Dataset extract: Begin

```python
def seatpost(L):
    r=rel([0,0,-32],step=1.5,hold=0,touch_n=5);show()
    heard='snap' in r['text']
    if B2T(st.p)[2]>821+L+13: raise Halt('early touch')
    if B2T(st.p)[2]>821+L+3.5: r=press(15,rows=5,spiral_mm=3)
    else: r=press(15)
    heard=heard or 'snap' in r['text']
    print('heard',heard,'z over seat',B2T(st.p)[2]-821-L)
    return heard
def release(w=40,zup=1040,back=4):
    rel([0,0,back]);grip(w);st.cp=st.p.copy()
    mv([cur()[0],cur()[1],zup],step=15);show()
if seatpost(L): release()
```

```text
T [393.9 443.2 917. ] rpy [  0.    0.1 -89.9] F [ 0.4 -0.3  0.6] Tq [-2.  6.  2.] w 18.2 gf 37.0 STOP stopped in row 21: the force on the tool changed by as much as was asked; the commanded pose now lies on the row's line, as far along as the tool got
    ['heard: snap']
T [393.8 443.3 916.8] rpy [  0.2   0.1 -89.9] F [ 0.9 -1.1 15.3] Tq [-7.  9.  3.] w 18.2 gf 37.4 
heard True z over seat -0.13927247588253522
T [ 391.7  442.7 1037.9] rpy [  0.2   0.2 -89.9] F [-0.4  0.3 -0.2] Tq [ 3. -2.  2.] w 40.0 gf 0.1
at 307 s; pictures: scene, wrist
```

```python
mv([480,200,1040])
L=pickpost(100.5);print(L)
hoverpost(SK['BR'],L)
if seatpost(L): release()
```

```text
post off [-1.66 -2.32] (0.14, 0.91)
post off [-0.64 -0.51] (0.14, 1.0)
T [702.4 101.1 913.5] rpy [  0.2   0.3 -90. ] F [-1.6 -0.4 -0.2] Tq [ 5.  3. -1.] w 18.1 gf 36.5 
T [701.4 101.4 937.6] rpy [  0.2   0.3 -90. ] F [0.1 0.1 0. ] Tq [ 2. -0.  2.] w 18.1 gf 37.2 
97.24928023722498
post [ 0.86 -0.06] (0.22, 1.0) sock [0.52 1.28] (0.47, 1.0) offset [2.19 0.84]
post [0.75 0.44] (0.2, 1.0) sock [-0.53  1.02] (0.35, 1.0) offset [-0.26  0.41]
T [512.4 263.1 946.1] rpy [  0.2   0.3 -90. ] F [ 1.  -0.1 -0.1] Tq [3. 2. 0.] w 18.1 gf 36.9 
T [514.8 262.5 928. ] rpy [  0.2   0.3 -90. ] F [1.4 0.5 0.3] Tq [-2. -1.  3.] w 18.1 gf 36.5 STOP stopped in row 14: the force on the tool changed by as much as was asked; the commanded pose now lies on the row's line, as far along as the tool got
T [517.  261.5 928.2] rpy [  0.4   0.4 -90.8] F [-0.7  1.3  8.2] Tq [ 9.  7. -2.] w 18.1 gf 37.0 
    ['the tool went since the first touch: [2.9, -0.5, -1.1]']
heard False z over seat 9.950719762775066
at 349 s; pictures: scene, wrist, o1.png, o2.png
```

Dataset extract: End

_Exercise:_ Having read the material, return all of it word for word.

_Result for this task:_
```python
def seatpost(L):
    r=rel([0,0,-32],step=1.5,hold=0,touch_n=5);show()
    heard='snap' in r['text']
    if B2T(st.p)[2]>821+L+13: raise Halt('early touch')
    if B2T(st.p)[2]>821+L+3.5: r=press(15,rows=5,spiral_mm=3)
    else: r=press(15)
    heard=heard or 'snap' in r['text']
    print('heard',heard,'z over seat',B2T(st.p)[2]-821-L)
    return heard
def release(w=40,zup=1040,back=4):
    rel([0,0,back]);grip(w);st.cp=st.p.copy()
    mv([cur()[0],cur()[1],zup],step=15);show()
if seatpost(L): release()
```

```text
T [393.9 443.2 917. ] rpy [  0.    0.1 -89.9] F [ 0.4 -0.3  0.6] Tq [-2.  6.  2.] w 18.2 gf 37.0 STOP stopped in row 21: the force on the tool changed by as much as was asked; the commanded pose now lies on the row's line, as far along as the tool got
    ['heard: snap']
T [393.8 443.3 916.8] rpy [  0.2   0.1 -89.9] F [ 0.9 -1.1 15.3] Tq [-7.  9.  3.] w 18.2 gf 37.4 
heard True z over seat -0.13927247588253522
T [ 391.7  442.7 1037.9] rpy [  0.2   0.2 -89.9] F [-0.4  0.3 -0.2] Tq [ 3. -2.  2.] w 40.0 gf 0.1
at 307 s; pictures: scene, wrist
```

```python
mv([480,200,1040])
L=pickpost(100.5);print(L)
hoverpost(SK['BR'],L)
if seatpost(L): release()
```

```text
post off [-1.66 -2.32] (0.14, 0.91)
post off [-0.64 -0.51] (0.14, 1.0)
T [702.4 101.1 913.5] rpy [  0.2   0.3 -90. ] F [-1.6 -0.4 -0.2] Tq [ 5.  3. -1.] w 18.1 gf 36.5 
T [701.4 101.4 937.6] rpy [  0.2   0.3 -90. ] F [0.1 0.1 0. ] Tq [ 2. -0.  2.] w 18.1 gf 37.2 
97.24928023722498
post [ 0.86 -0.06] (0.22, 1.0) sock [0.52 1.28] (0.47, 1.0) offset [2.19 0.84]
post [0.75 0.44] (0.2, 1.0) sock [-0.53  1.02] (0.35, 1.0) offset [-0.26  0.41]
T [512.4 263.1 946.1] rpy [  0.2   0.3 -90. ] F [ 1.  -0.1 -0.1] Tq [3. 2. 0.] w 18.1 gf 36.9 
T [514.8 262.5 928. ] rpy [  0.2   0.3 -90. ] F [1.4 0.5 0.3] Tq [-2. -1.  3.] w 18.1 gf 36.5 STOP stopped in row 14: the force on the tool changed by as much as was asked; the commanded pose now lies on the row's line, as far along as the tool got
T [517.  261.5 928.2] rpy [  0.4   0.4 -90.8] F [-0.7  1.3  8.2] Tq [ 9.  7. -2.] w 18.1 gf 37.0 
    ['the tool went since the first touch: [2.9, -0.5, -1.1]']
heard False z over seat 9.950719762775066
at 349 s; pictures: scene, wrist, o1.png, o2.png
```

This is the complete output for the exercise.